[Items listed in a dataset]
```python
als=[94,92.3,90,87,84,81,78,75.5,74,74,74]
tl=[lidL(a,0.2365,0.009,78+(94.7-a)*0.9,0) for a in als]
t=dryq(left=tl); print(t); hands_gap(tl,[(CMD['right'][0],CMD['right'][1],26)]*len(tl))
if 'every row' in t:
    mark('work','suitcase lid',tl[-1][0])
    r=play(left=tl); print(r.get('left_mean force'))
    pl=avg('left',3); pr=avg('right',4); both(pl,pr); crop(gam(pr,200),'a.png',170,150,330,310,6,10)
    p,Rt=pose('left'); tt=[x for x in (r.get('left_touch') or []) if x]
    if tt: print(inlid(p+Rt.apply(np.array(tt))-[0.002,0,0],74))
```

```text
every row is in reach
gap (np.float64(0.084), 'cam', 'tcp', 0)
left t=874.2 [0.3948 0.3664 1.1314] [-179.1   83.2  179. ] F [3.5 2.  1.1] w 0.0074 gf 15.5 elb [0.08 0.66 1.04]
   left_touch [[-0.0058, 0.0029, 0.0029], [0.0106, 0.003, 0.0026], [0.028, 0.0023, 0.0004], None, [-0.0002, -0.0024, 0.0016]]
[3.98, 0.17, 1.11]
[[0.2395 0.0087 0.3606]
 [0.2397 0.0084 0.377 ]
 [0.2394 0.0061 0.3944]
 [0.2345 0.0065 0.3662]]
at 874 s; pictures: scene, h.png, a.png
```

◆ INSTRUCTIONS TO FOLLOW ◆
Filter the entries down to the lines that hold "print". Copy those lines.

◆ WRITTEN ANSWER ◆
t=dryq(left=tl); print(t); hands_gap(tl,[(CMD['right'][0],CMD['right'][1],26)]*len(tl))
    r=play(left=tl); print(r.get('left_mean force'))
    if tt: print(inlid(p+Rt.apply(np.array(tt))-[0.002,0,0],74))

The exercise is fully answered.